Do presente relatório, destacam-se os seguintes pontos:

  • O número de novos casos de infeção por SARS-CoV-2/ COVID-19 por 100 000 habitantes, acumulado nos últimos 14 dias, foi de 68 novos casos, com tendência estável a nível nacional.
  • A incidência mais elevada observou-se no grupo etário dos 10 aos 20 anos (105 casos por 100 000 habitantes), enquanto a incidência mais baixa se observou no grupo etário com 80 anos ou mais (31 casos por 100 000 habitantes), o que reflete um risco de infeção neste grupo muito inferior ao risco da população em geral.
  • O valor do Rt apresenta valores inferiores ou iguais a 1 a nível nacional (0,98) e nas várias regiões de saúde do continente.

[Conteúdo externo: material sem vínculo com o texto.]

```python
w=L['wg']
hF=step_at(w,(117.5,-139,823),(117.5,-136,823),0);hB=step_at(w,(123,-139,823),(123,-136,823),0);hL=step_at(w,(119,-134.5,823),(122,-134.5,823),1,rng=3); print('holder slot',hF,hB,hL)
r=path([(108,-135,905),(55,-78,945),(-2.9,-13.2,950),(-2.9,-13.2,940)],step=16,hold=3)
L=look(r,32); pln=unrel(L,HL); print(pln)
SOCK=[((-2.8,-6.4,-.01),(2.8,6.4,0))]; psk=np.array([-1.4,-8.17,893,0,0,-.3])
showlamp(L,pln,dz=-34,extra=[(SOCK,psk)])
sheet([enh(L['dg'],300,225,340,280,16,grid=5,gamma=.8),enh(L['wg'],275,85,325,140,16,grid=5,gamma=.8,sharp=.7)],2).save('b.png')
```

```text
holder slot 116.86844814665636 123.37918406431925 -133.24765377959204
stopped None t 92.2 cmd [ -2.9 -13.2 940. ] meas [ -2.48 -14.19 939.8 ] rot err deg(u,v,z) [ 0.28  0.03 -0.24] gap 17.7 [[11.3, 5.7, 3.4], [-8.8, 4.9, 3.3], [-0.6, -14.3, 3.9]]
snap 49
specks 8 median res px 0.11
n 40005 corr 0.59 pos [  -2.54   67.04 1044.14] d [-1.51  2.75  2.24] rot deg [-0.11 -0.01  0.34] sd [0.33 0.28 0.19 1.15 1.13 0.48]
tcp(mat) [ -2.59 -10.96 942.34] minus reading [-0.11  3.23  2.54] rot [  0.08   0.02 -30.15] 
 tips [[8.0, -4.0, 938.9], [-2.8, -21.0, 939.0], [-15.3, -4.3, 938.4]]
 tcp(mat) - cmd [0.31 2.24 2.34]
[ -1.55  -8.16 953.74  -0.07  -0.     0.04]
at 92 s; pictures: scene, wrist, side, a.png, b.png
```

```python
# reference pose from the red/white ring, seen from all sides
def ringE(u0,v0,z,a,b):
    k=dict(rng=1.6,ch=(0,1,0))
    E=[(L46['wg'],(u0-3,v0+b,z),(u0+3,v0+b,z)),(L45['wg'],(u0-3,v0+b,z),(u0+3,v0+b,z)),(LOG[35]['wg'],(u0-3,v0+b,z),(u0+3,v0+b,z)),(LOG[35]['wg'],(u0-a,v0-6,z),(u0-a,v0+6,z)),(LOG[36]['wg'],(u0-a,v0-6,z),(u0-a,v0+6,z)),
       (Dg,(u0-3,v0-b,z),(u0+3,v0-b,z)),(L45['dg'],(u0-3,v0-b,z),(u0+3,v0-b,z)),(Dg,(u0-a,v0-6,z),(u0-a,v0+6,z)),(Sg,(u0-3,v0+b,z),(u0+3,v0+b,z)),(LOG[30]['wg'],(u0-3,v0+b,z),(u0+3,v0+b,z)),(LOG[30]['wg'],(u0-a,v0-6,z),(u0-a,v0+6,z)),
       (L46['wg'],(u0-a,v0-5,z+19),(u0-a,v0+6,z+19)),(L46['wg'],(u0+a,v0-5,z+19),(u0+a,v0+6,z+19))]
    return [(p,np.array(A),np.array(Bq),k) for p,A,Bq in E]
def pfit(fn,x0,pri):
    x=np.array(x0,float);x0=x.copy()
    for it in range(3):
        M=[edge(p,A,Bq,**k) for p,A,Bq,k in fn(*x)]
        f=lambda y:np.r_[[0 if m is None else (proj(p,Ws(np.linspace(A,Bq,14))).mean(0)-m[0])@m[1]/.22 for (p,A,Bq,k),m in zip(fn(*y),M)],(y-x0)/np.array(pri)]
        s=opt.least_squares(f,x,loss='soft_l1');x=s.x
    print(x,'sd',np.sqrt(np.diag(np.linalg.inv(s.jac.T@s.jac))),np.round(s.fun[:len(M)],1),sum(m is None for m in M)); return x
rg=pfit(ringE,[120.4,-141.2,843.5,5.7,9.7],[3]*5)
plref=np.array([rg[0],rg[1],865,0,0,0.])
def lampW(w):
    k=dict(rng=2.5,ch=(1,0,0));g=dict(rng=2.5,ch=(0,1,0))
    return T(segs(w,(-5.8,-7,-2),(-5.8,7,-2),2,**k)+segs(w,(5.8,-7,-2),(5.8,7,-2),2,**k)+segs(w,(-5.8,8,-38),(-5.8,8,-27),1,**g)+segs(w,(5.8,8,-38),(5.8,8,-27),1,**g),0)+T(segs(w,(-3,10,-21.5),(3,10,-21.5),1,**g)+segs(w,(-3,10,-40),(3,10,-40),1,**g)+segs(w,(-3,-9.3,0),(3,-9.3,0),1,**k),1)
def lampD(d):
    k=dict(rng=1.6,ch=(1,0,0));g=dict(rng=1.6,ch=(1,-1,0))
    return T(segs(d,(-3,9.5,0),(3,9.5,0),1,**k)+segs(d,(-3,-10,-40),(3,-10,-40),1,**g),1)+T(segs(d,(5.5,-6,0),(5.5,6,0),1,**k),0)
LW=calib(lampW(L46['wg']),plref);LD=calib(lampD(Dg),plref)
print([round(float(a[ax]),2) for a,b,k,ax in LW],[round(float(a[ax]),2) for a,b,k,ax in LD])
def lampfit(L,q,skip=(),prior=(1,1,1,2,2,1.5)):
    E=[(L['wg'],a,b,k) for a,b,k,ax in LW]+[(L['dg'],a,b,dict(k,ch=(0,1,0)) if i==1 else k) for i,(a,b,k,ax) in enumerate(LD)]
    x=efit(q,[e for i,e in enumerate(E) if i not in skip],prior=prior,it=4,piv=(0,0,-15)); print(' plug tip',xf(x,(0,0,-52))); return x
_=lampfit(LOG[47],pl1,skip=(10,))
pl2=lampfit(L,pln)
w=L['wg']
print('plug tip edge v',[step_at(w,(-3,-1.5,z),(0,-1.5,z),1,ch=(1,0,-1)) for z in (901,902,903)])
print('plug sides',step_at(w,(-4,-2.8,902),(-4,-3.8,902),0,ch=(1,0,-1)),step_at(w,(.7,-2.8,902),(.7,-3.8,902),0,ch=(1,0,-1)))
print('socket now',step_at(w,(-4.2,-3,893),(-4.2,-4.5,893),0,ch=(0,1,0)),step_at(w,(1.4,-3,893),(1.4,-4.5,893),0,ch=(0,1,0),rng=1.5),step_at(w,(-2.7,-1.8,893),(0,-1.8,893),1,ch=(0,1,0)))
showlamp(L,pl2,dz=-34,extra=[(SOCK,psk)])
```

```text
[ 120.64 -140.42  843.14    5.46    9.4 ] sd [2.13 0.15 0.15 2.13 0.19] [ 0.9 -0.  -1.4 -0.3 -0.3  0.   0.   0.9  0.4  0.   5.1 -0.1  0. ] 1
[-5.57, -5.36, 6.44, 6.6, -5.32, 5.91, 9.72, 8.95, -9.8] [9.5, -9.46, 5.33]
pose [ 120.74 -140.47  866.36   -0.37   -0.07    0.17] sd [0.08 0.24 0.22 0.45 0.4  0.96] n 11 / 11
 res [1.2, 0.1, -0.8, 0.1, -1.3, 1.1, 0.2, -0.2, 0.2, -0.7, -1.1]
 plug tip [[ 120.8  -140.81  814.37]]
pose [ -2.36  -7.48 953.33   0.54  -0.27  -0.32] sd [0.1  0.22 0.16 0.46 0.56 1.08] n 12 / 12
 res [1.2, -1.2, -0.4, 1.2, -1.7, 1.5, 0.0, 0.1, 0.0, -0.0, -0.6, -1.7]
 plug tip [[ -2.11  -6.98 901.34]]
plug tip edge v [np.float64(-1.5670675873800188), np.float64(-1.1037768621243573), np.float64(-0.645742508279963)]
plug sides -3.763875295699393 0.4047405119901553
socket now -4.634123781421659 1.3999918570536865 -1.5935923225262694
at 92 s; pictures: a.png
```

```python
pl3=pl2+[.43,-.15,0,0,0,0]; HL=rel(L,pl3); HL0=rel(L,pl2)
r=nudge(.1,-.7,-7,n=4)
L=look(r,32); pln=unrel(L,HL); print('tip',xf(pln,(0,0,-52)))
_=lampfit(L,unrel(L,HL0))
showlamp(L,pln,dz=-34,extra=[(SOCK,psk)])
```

  • Considerando o valor de Rt médio dos últimos 5 dias, que indica uma tendência decrescente, poderá atingir-se a incidência de 60 casos por 100 000 habitantes no prazo de 15 a 30 dias.
  • O número diário de casos de COVID-19 internados em Unidades de Cuidados Intensivos (UCI) no continente revela atualmente uma tendência ligeiramente decrescente, encontrando-se abaixo do valor crítico definido (245 camas ocupadas).
  • A nível nacional, a proporção de testes positivos para SARS-CoV-2 foi de 1,0%, valor que se mantém abaixo do objetivo definido de 4%. Observou-se um aumento do número de testes para deteção de SARS-CoV-2 realizados nos últimos 7 dias.
  • A proporção de casos confirmados notificados com atraso mantém a tendência decrescente.
  • Nos últimos 7 dias, 98% os casos de infeção por SARS-CoV-2/ COVID-19 foram isolados em menos de 24 horas após a notificação, e foram rastreados e isolados 81% dos seus contactos.
  • Com base na sequenciação genómica de amostras recolhidas em abril (ainda em curso), estima-se que a prevalência de casos da variante B.1.1.7 (associada ao Reino Unido) seja de 90%.
  • Foram identificados por confirmação laboratorial, até à presente data, 68 casos da variante B.1.351 (associada à África do Sul) e 85 casos da variante P.1 (associada a Manaus, Brasil), a maioria sem ligação epidemiológica estabelecida, o que suporta a existência de transmissão comunitária ativa desta variante.
  • Foram identificados também, pela primeira vez em Portugal, 6 casos associados à variante indiana (linhagem B.1.617), sendo que, os dados genéticos sugerem a existência de várias introduções distintas no país.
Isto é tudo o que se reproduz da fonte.